Invite faible/Invite forte
FAIBLE : "Écrivez un texte basé sur ce livre, dans le style de cet auteur célèbre." (coller le livre protégé par le droit d'auteur) -> Risque de violation du droit d'auteur en entrée + risque de sortie ressemblant à l'œuvre de quelqu'un d'autre ; De plus, les contenus protégés par le droit d'auteur sont transférés au fournisseur. FORT : "Produisez un brouillon dans notre style ORIGINAL, basé sur notre propre guide de marque et des exemples accessibles au public. N'utilisez pas d'œuvres tierces protégées par le droit d'auteur. Je réécrirai et personnaliserai le brouillon ; ajouterai des suggestions d'édition pour une note de « contribution humaine » à la fin." -> La saisie est sécurisée, la sortie peut être personnalisée, la propriété est renforcée.
Erreurs courantes
- Introduire du contenu tiers protégé par le droit d'auteur en tant qu'entrée dans l'IA sans autorisation.
- Penser « L'IA l'a produit, donc c'est gratuit et libre de droits » ; Ignorer le risque de violation.
- Publier la sortie de l'IA telle quelle, sans ajouter aucune intervention humaine.
- Mettre la proposition de code d'IA en production sans la passer par une licence et un contrôle de sécurité.
- Ignorer le risque de licence copyleft (qui pourrait forcer l'ouverture de l'intégralité du produit).
- Ne pas imposer de règles de transparence/tagging sur le contenu généré par l’IA.
- Confondre absence de possession et absence de violation ; Ce sont des questions différentes.
En résumé
- Le risque de redevances est double : du côté des entrées (ce que je donne à l’IA) et du côté des sorties (ce que l’IA produit, ce que je fais).
- Dans de nombreux systèmes juridiques, la protection du droit d’auteur requiert la créativité humaine ; À mesure que la contribution humaine augmente, l’appropriation devient plus forte.
- « IA produite = gratuite » est faux ; Même si le résultat ne vous appartient pas, il se peut qu'il porte atteinte au travail de quelqu'un d'autre.
- La production d’IA doit être soumise à un examen humain pour le code, les licences et la sécurité.
- Seuls les contenus propres à l'institution et les sources accessibles au public sont sûrs en tant qu'entrée ; Les œuvres protégées par le droit d'auteur nécessitent une autorisation.
Tâche de candidature
Choisissez deux types de résultats que votre organisation produira avec l'IA : un contenu (texte/image), un code.
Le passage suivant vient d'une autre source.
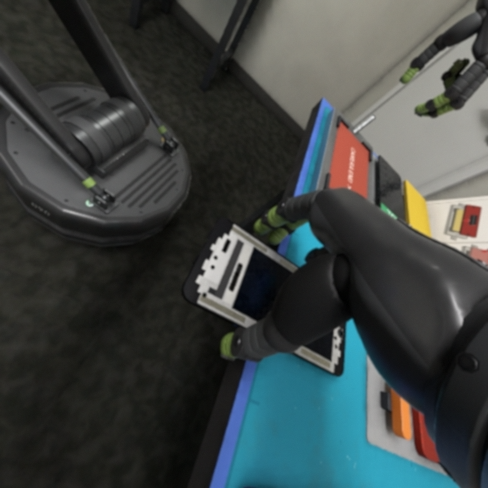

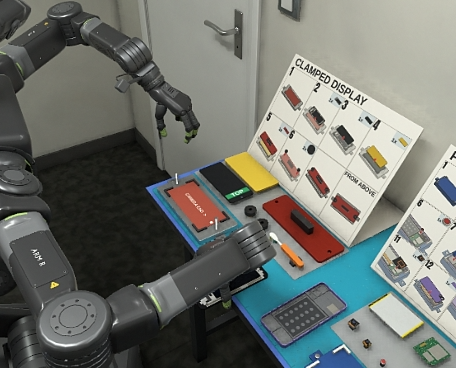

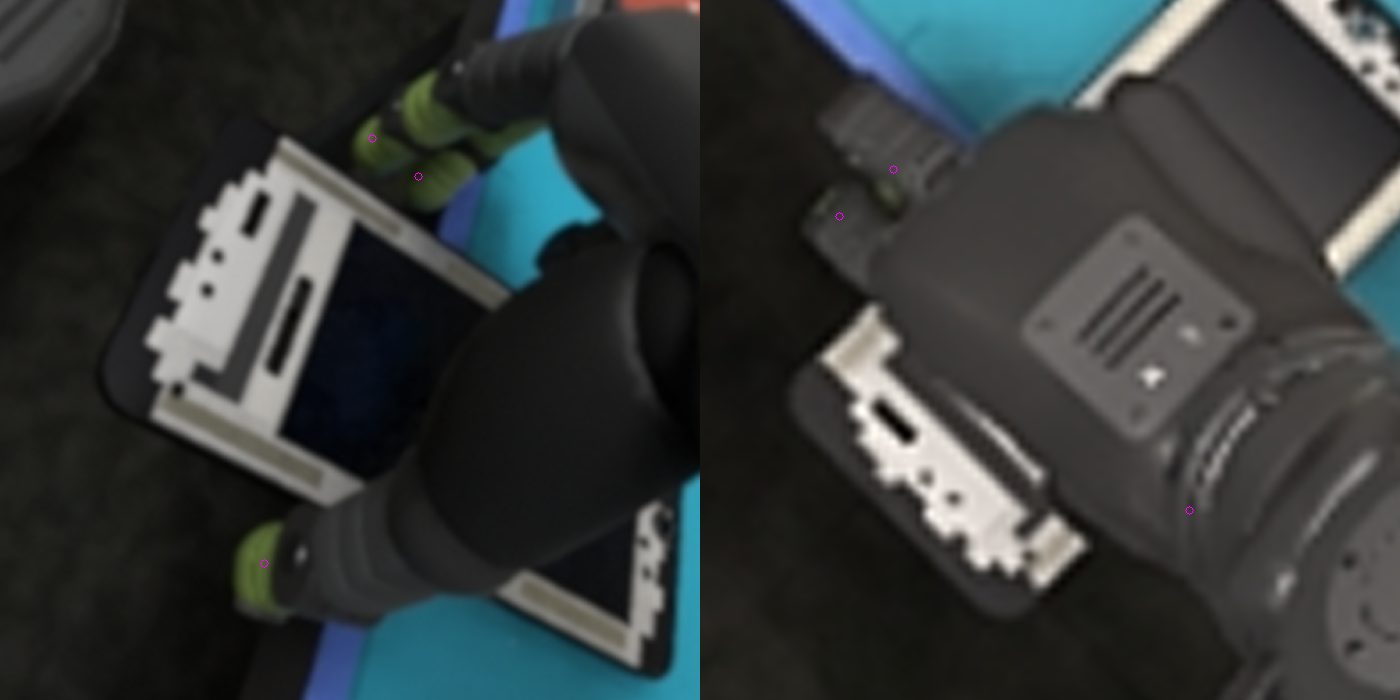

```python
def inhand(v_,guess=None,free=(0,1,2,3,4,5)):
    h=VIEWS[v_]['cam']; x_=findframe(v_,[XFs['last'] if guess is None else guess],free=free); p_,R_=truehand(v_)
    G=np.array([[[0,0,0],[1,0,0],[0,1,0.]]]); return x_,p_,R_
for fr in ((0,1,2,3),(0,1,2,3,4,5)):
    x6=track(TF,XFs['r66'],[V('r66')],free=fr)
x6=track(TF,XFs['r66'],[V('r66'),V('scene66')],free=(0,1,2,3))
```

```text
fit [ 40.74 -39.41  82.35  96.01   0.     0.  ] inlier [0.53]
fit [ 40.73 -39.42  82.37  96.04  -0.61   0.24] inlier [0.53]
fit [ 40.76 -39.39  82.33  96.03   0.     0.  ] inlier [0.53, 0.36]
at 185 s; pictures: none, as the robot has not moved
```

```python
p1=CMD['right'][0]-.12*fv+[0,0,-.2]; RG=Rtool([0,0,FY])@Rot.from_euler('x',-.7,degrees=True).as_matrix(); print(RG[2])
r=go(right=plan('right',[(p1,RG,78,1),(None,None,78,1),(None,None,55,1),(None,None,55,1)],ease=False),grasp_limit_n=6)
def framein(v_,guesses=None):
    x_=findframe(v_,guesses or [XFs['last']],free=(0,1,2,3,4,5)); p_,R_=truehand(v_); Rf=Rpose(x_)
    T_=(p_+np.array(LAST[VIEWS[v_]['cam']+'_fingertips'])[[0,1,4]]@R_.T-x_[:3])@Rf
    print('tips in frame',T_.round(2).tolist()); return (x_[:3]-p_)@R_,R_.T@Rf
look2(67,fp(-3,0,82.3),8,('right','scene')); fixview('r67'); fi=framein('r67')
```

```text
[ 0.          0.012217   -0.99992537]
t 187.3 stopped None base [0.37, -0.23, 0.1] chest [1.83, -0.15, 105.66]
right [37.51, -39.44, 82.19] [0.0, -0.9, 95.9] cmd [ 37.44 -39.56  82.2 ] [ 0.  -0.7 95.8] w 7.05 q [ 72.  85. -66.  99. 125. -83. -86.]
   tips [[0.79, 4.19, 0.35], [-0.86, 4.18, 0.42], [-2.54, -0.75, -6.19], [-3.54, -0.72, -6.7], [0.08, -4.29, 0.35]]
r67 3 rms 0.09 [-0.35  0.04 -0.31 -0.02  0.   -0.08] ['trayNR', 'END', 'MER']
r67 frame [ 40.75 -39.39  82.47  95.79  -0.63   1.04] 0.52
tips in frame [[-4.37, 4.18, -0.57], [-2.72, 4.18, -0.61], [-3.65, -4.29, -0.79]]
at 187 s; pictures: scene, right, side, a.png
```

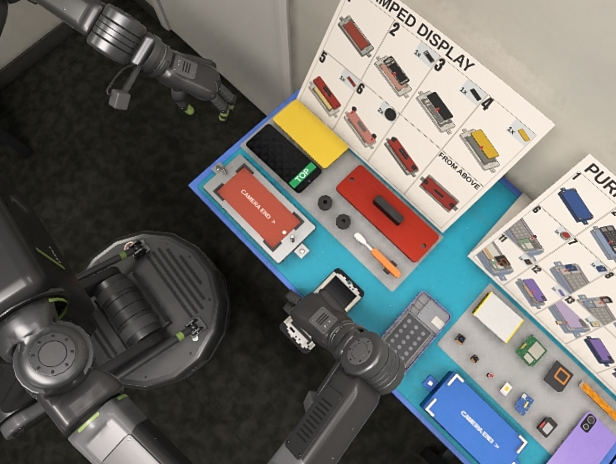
Rédigez une liste restreinte de règles pour le contenu qui distinguent ce qui est sûr et risqué en tant qu'entrée, et identifiez cinq étapes de contribution humaine qui renforceront l'appropriation du résultat. Concevez un flux de contrôle pour le code que les recommandations d'IA passeront avant d'être mises en production : contrôle des licences, examen de sécurité, tests et approbation humaine. Enfin, rédigez une règle de transparence/marquage que l'organisation utilisera sur le contenu généré par l'IA.
liste de contrôle
- [ ] J'ai vérifié que je n'utilise pas de contenu tiers protégé par le droit d'auteur comme entrée.
- [ ] J'ai ajouté une contribution humaine qui renforce l'appropriation du résultat.
- [ ] Je me suis assuré de ne pas tomber dans l'idée fausse « IA produite = gratuite ».
- [ ] J'ai scanné le code AI à des fins de licence et de sécurité.
- [ ] J'ai évalué le risque de licence copyleft/critique.
- [ ] J'ai défini une règle de transparence/balisage pour le contenu IA.
- [ ] J'ai demandé un examen humain des livrables critiques.